出来るだけ簡潔に、と考えていますが、この月も聴きどころ満載、小まめに切って繋げて行く積りです。
さて5月はロシアの巨匠、ユーリ・テミルカーノフ氏の登場です。定期は「お国もの」プロコフィエフとラフマニノフですね。この会では作品紹介の他に、楽器についても触れるべきでしょう。普段あまり登場しない楽器、コルネットとサキソフォンが聴けますからね。
冒頭、プロコフィエフの交響組曲「キージェ中尉」は映画音楽を組み直したもの、基本的なことはプログラムを見てください。
全部で5曲ありますが、架空の人物であるキージェ中尉に纏わる冠婚葬祭が中心です。最初が誕生、真ん中が結婚、最後が葬式。これに挟まれて「ロマンス」と「トロイカ」が置かれています。
ロマンスとトロイカには歌が入るのが本来ですが、オーケストラだけで演奏できる版があり、今回もこれによるのでしょう。
歌に替わって使われるのが主にサクソフォンですが、これは最後のラフマニノフでも登場します。言わば「サックス定期」の趣がありますね。この楽器についてはラフマニノフの項で扱うとして、ここではコルネットについて予習したいと思います。

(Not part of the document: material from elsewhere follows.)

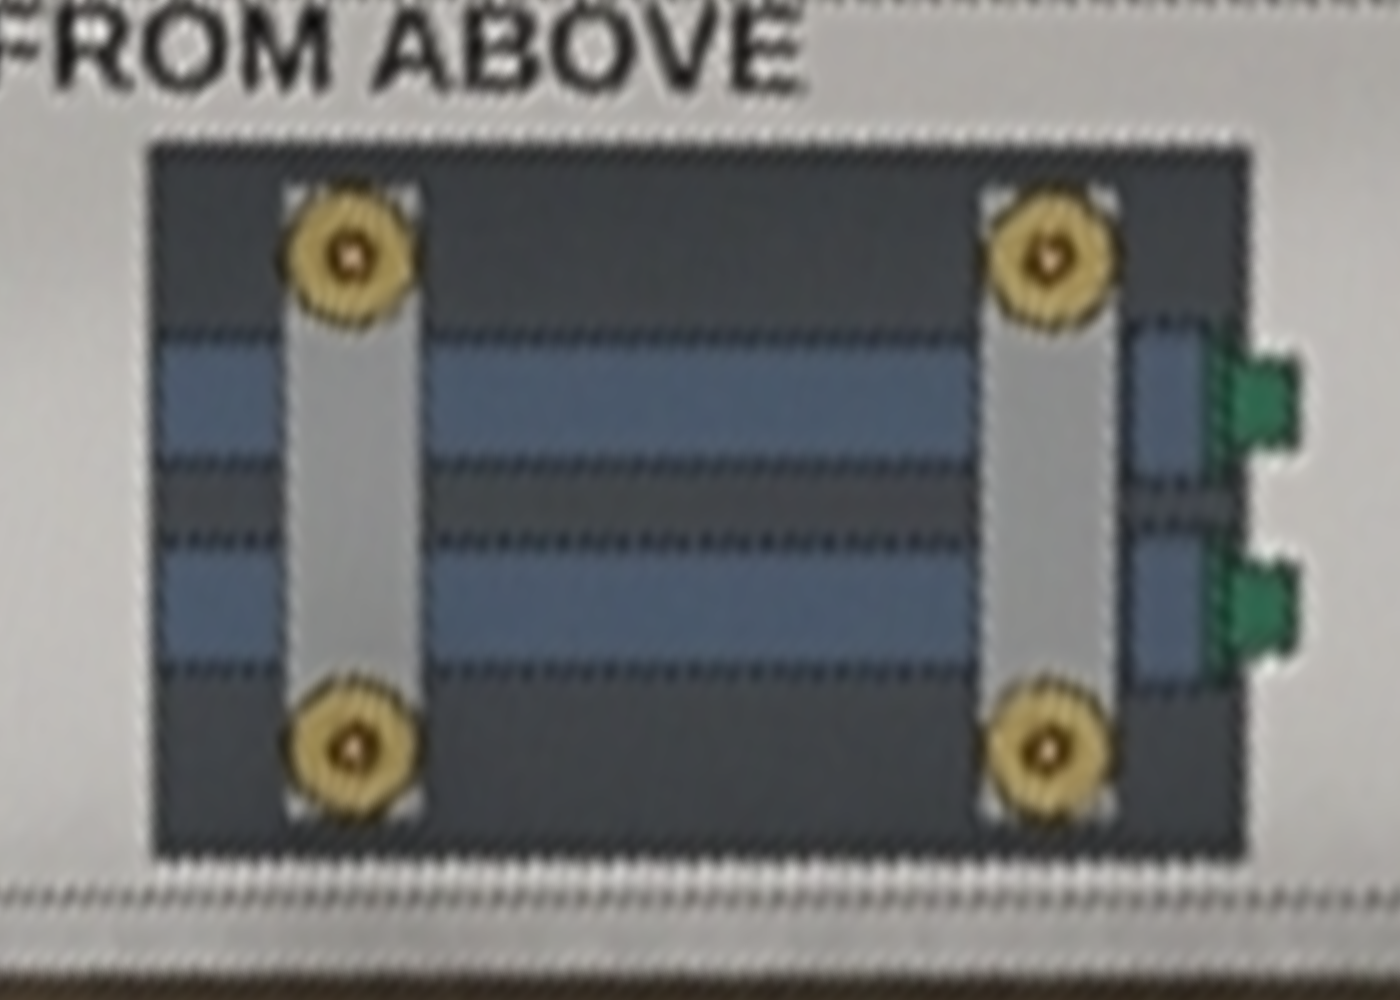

コルネットは、この曲の冒頭と最後に登場?する他、真ん中の結婚式の音楽では主役を務めます。冒頭と最後は遠くで in distanza という指定がありますので、通常は舞台裏で演奏するようです。テミルカーノフがどのように扱うかも見どころでしょうか。
このコルネットは Cornet a pistons といって、近代フランス音楽とロシア音楽でよく使われます。
紛らわしいことにルネサンス期の管楽器にもコルネットと称するものがあり、こちらは混乱を避けるためか、Cornett と、tを重ねて綴ります。こちらは小さいホルンの意味で、16世紀が活躍の中心、モンテヴェルディが好んで使っていますね。
一方、ピストン付きコルネットは、19世紀に発明された金管楽器用のピストンをポストホルン(郵便配達人が合図用に使ったもの)に取り付けたものが起源だそうです。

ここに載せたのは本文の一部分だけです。